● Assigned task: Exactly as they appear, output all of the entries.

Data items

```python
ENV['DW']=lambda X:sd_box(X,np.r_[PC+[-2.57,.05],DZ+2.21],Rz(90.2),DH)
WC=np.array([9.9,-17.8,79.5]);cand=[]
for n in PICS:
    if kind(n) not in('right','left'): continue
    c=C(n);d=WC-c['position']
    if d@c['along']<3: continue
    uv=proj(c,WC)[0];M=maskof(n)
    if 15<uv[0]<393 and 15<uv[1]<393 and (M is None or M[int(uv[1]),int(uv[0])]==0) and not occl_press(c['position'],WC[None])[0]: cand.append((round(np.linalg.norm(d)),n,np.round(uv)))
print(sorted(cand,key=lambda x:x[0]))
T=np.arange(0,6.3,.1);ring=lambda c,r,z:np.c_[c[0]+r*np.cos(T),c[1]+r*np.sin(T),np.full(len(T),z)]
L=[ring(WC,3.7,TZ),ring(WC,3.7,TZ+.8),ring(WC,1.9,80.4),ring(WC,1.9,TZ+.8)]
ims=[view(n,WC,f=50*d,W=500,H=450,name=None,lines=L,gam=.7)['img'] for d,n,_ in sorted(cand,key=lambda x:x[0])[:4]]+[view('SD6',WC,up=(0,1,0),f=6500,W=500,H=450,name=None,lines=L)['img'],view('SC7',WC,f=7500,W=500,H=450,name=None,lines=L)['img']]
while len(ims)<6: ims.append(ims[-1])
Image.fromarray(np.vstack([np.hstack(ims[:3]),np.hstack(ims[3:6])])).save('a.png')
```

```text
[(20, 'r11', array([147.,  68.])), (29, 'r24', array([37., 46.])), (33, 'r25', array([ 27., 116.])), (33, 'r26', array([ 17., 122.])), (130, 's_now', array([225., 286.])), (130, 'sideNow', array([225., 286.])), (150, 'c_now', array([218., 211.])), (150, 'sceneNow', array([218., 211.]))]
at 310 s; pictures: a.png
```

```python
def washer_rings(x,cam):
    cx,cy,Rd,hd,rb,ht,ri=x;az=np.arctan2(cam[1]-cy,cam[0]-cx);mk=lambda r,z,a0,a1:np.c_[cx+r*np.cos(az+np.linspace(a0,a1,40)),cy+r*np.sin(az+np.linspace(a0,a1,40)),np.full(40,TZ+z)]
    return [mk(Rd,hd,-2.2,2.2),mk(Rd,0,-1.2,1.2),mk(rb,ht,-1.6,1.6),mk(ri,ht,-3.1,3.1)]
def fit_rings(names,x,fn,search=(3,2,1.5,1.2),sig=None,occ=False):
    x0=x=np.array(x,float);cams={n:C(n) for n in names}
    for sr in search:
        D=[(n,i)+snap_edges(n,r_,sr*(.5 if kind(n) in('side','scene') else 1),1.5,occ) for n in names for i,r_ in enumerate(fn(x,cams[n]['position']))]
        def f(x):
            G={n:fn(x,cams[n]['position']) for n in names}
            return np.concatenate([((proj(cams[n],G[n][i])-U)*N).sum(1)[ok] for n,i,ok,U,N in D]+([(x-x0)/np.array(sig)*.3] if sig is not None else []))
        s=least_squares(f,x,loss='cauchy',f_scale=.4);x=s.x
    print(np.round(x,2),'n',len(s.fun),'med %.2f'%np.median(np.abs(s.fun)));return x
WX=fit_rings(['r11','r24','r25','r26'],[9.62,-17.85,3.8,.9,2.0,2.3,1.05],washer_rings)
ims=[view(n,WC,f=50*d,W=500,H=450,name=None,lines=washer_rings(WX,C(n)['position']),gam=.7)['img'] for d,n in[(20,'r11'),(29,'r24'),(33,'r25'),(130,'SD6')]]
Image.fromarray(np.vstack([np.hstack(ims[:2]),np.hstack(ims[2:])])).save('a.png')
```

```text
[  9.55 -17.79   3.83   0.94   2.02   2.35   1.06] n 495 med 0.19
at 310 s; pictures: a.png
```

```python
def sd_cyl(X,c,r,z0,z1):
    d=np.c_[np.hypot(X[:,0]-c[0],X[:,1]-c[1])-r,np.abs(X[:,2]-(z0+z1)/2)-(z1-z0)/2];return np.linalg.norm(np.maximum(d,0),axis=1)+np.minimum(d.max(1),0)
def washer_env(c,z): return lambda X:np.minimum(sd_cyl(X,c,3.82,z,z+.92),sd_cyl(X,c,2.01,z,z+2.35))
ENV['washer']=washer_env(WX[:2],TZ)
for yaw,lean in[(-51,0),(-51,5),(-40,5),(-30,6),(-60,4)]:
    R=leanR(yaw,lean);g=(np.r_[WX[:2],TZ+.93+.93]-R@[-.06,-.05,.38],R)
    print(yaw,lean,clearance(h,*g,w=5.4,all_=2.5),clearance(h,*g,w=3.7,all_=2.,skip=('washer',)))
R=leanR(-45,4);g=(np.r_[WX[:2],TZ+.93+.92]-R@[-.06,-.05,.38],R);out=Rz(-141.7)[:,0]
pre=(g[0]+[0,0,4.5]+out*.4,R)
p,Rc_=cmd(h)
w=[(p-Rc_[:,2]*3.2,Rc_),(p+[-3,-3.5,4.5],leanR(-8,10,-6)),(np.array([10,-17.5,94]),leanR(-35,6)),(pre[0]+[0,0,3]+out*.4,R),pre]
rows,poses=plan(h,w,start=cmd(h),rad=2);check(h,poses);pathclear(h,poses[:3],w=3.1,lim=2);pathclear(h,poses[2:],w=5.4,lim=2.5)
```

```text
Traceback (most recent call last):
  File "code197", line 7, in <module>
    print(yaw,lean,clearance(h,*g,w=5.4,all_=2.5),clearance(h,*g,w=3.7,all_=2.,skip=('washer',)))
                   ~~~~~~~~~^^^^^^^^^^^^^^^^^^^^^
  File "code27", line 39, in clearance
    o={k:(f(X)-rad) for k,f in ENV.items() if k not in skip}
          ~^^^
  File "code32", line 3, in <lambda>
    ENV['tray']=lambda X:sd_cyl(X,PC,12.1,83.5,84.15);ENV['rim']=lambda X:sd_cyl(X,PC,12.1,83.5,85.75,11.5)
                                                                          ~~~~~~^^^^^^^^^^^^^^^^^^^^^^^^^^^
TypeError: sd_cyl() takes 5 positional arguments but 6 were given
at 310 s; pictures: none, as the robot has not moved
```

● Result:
```python
ENV['DW']=lambda X:sd_box(X,np.r_[PC+[-2.57,.05],DZ+2.21],Rz(90.2),DH)
WC=np.array([9.9,-17.8,79.5]);cand=[]
for n in PICS:
    if kind(n) not in('right','left'): continue
    c=C(n);d=WC-c['position']
    if d@c['along']<3: continue
    uv=proj(c,WC)[0];M=maskof(n)
    if 15<uv[0]<393 and 15<uv[1]<393 and (M is None or M[int(uv[1]),int(uv[0])]==0) and not occl_press(c['position'],WC[None])[0]: cand.append((round(np.linalg.norm(d)),n,np.round(uv)))
print(sorted(cand,key=lambda x:x[0]))
T=np.arange(0,6.3,.1);ring=lambda c,r,z:np.c_[c[0]+r*np.cos(T),c[1]+r*np.sin(T),np.full(len(T),z)]
L=[ring(WC,3.7,TZ),ring(WC,3.7,TZ+.8),ring(WC,1.9,80.4),ring(WC,1.9,TZ+.8)]
ims=[view(n,WC,f=50*d,W=500,H=450,name=None,lines=L,gam=.7)['img'] for d,n,_ in sorted(cand,key=lambda x:x[0])[:4]]+[view('SD6',WC,up=(0,1,0),f=6500,W=500,H=450,name=None,lines=L)['img'],view('SC7',WC,f=7500,W=500,H=450,name=None,lines=L)['img']]
while len(ims)<6: ims.append(ims[-1])
Image.fromarray(np.vstack([np.hstack(ims[:3]),np.hstack(ims[3:6])])).save('a.png')
```

```text
[(20, 'r11', array([147.,  68.])), (29, 'r24', array([37., 46.])), (33, 'r25', array([ 27., 116.])), (33, 'r26', array([ 17., 122.])), (130, 's_now', array([225., 286.])), (130, 'sideNow', array([225., 286.])), (150, 'c_now', array([218., 211.])), (150, 'sceneNow', array([218., 211.]))]
at 310 s; pictures: a.png
```

```python
def washer_rings(x,cam):
    cx,cy,Rd,hd,rb,ht,ri=x;az=np.arctan2(cam[1]-cy,cam[0]-cx);mk=lambda r,z,a0,a1:np.c_[cx+r*np.cos(az+np.linspace(a0,a1,40)),cy+r*np.sin(az+np.linspace(a0,a1,40)),np.full(40,TZ+z)]
    return [mk(Rd,hd,-2.2,2.2),mk(Rd,0,-1.2,1.2),mk(rb,ht,-1.6,1.6),mk(ri,ht,-3.1,3.1)]
def fit_rings(names,x,fn,search=(3,2,1.5,1.2),sig=None,occ=False):
    x0=x=np.array(x,float);cams={n:C(n) for n in names}
    for sr in search:
        D=[(n,i)+snap_edges(n,r_,sr*(.5 if kind(n) in('side','scene') else 1),1.5,occ) for n in names for i,r_ in enumerate(fn(x,cams[n]['position']))]
        def f(x):
            G={n:fn(x,cams[n]['position']) for n in names}
            return np.concatenate([((proj(cams[n],G[n][i])-U)*N).sum(1)[ok] for n,i,ok,U,N in D]+([(x-x0)/np.array(sig)*.3] if sig is not None else []))
        s=least_squares(f,x,loss='cauchy',f_scale=.4);x=s.x
    print(np.round(x,2),'n',len(s.fun),'med %.2f'%np.median(np.abs(s.fun)));return x
WX=fit_rings(['r11','r24','r25','r26'],[9.62,-17.85,3.8,.9,2.0,2.3,1.05],washer_rings)
ims=[view(n,WC,f=50*d,W=500,H=450,name=None,lines=washer_rings(WX,C(n)['position']),gam=.7)['img'] for d,n in[(20,'r11'),(29,'r24'),(33,'r25'),(130,'SD6')]]
Image.fromarray(np.vstack([np.hstack(ims[:2]),np.hstack(ims[2:])])).save('a.png')
```

```text
[  9.55 -17.79   3.83   0.94   2.02   2.35   1.06] n 495 med 0.19
at 310 s; pictures: a.png
```

```python
def sd_cyl(X,c,r,z0,z1):
    d=np.c_[np.hypot(X[:,0]-c[0],X[:,1]-c[1])-r,np.abs(X[:,2]-(z0+z1)/2)-(z1-z0)/2];return np.linalg.norm(np.maximum(d,0),axis=1)+np.minimum(d.max(1),0)
def washer_env(c,z): return lambda X:np.minimum(sd_cyl(X,c,3.82,z,z+.92),sd_cyl(X,c,2.01,z,z+2.35))
ENV['washer']=washer_env(WX[:2],TZ)
for yaw,lean in[(-51,0),(-51,5),(-40,5),(-30,6),(-60,4)]:
    R=leanR(yaw,lean);g=(np.r_[WX[:2],TZ+.93+.93]-R@[-.06,-.05,.38],R)
    print(yaw,lean,clearance(h,*g,w=5.4,all_=2.5),clearance(h,*g,w=3.7,all_=2.,skip=('washer',)))
R=leanR(-45,4);g=(np.r_[WX[:2],TZ+.93+.92]-R@[-.06,-.05,.38],R);out=Rz(-141.7)[:,0]
pre=(g[0]+[0,0,4.5]+out*.4,R)
p,Rc_=cmd(h)
w=[(p-Rc_[:,2]*3.2,Rc_),(p+[-3,-3.5,4.5],leanR(-8,10,-6)),(np.array([10,-17.5,94]),leanR(-35,6)),(pre[0]+[0,0,3]+out*.4,R),pre]
rows,poses=plan(h,w,start=cmd(h),rad=2);check(h,poses);pathclear(h,poses[:3],w=3.1,lim=2);pathclear(h,poses[2:],w=5.4,lim=2.5)
```

```text
Traceback (most recent call last):
  File "code197", line 7, in <module>
    print(yaw,lean,clearance(h,*g,w=5.4,all_=2.5),clearance(h,*g,w=3.7,all_=2.,skip=('washer',)))
                   ~~~~~~~~~^^^^^^^^^^^^^^^^^^^^^
  File "code27", line 39, in clearance
    o={k:(f(X)-rad) for k,f in ENV.items() if k not in skip}
          ~^^^
  File "code32", line 3, in <lambda>
    ENV['tray']=lambda X:sd_cyl(X,PC,12.1,83.5,84.15);ENV['rim']=lambda X:sd_cyl(X,PC,12.1,83.5,85.75,11.5)
                                                                          ~~~~~~^^^^^^^^^^^^^^^^^^^^^^^^^^^
TypeError: sd_cyl() takes 5 positional arguments but 6 were given
at 310 s; pictures: none, as the robot has not moved
```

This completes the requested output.